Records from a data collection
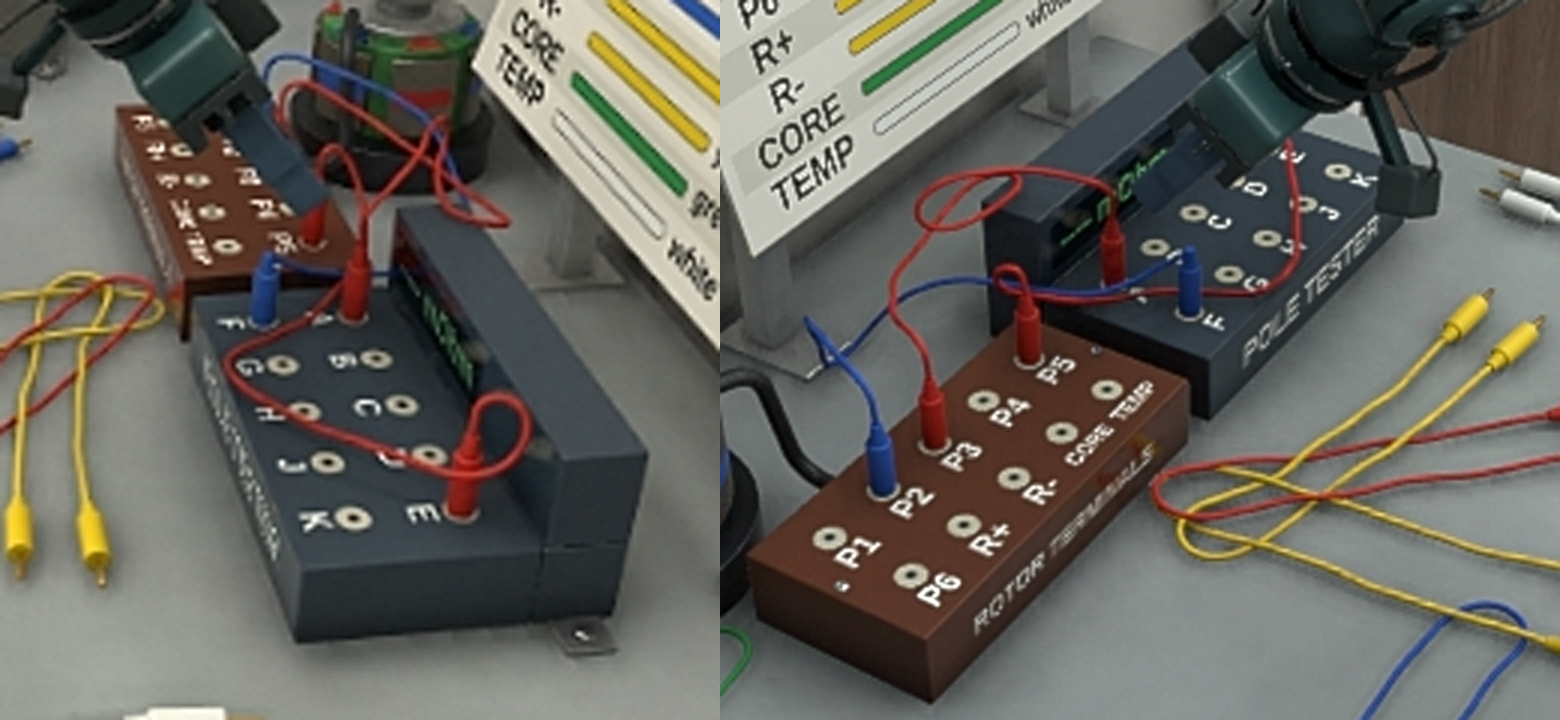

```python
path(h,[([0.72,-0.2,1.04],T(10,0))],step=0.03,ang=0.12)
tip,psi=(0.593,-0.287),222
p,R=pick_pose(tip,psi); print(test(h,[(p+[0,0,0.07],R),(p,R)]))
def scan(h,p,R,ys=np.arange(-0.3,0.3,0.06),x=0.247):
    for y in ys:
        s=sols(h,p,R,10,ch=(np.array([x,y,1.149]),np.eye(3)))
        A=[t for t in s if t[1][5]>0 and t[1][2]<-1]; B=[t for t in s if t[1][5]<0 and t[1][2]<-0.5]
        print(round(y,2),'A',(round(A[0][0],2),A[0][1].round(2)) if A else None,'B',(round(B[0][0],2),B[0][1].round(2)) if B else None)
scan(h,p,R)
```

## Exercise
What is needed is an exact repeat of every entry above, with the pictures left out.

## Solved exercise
```python
path(h,[([0.72,-0.2,1.04],T(10,0))],step=0.03,ang=0.12)
tip,psi=(0.593,-0.287),222
p,R=pick_pose(tip,psi); print(test(h,[(p+[0,0,0.07],R),(p,R)]))
def scan(h,p,R,ys=np.arange(-0.3,0.3,0.06),x=0.247):
    for y in ys:
        s=sols(h,p,R,10,ch=(np.array([x,y,1.149]),np.eye(3)))
        A=[t for t in s if t[1][5]>0 and t[1][2]<-1]; B=[t for t in s if t[1][5]<0 and t[1][2]<-0.5]
        print(round(y,2),'A',(round(A[0][0],2),A[0][1].round(2)) if A else None,'B',(round(B[0][0],2),B[0][1].round(2)) if B else None)
scan(h,p,R)
```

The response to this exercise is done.